After that, everything actually went in my favor for a while. That is, until, I returned to the dorm and tried to find the University Hospital, in order to get my antibiotics prescription filled. I must have walked around that stupid building ten times, looking for the lobby entrance. How was I supposed to know the way in was INSIDE THE PARKING GARAGE?

Seriously. I don't think I'm going to leave my dorm room for the rest of the day. I have enough food in here to keep me going, and I need to do some serious catching up on Pokemon DS. I've challenged Jeremy to a Pokemon battle, and I must uphold my honor by kicking his butt. I am such a nerd.

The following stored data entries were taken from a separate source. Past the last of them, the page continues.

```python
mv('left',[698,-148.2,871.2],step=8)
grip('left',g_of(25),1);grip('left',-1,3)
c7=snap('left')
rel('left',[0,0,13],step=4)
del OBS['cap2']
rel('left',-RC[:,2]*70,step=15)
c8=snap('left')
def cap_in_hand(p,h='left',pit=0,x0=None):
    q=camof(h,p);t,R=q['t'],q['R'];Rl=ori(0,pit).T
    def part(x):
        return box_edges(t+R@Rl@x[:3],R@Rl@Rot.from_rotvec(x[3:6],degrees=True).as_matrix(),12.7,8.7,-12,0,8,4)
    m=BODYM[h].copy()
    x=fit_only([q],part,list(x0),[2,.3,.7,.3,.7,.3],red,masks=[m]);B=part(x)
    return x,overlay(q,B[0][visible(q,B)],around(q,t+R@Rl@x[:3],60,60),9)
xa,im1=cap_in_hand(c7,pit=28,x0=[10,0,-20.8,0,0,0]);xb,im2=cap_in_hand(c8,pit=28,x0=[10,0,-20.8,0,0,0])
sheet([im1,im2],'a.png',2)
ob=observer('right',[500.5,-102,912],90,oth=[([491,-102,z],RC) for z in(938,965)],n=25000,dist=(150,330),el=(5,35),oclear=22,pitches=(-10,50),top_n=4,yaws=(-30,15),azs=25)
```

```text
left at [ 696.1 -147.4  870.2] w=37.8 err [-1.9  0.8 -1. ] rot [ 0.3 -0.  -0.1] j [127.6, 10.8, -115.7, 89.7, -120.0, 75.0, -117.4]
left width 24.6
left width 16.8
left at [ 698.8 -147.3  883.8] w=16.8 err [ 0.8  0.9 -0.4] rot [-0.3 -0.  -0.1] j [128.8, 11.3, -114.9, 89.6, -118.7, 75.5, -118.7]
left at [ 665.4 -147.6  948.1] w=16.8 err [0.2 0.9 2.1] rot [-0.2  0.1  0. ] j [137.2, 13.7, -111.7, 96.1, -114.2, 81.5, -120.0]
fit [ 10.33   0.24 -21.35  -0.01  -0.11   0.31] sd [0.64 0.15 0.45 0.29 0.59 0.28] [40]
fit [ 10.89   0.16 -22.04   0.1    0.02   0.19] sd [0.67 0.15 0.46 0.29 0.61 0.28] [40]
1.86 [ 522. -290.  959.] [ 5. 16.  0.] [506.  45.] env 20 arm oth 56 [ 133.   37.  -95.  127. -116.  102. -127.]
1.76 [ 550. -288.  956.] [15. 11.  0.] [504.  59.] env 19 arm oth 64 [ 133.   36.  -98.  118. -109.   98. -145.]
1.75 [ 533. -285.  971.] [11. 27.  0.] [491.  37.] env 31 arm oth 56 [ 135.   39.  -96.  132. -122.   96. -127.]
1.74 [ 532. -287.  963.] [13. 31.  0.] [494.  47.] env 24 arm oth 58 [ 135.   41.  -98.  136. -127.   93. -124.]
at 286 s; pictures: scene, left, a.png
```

But to sum it up...I need a keeper. Maybe a butler, named Jasper, to follow me around, deal with my paperwork, and say things like "Miss, allow me to drive you." Yes...that sounds about right. And if my butler happened to be Jasper Cullen, I wouldn't frown on that either. (He could totally calm me down when I get panicky.)

Yes. That's the new plan.

2 comments:

cherigrace said...

hahahahahaha... I can so relate- and I have no excuse like being eighteen years old. I got lost going to my GI doctor, whom I've been to like FOUR TIMES, and it's HALF A MILE from where I work. I have to call my husband (who undoubtedly thinks I'm the biggest dork ever) to get directions from HIM because he took me there ONCE.
living in a brand new place and getting to know where everything is definitely takes at least six months and you ALWAYS FEEL RETARDED. It's like starting a new job- suddenly your IQ seems to have dropped thirty points- everyone but you knows what's going on and where things are.
That was hilarious about your mom the Boy Scout- I had this mental image of Cyndi in a Boy Scout uniform leaping out from behind a bush with jumper cables in her hands. That was definitely God looking out for you that she was in Columbia!
yeah, sucks about the dentist. I need to go too but....I'm scared.
love you!

Liz said...

LOL that entry made me laugh for two reasons

1 - I have done the EXACT same thing on my way to the dentist, only I had lived in town for years and had absolutely no excuse. I too had to call the dentist office for directions after getting on the highway all the way to GEORGIA. Another entire state.

2 - Me and Faith are obsessed with Jasper Cullen, she named her broom after him (don't even ask), we wish he could be our keeper too.

I too have locked my keys in the car and let my battery die, but not all on the same day as getting epically lost so you definitely pwn the car disaster category. Congratulations?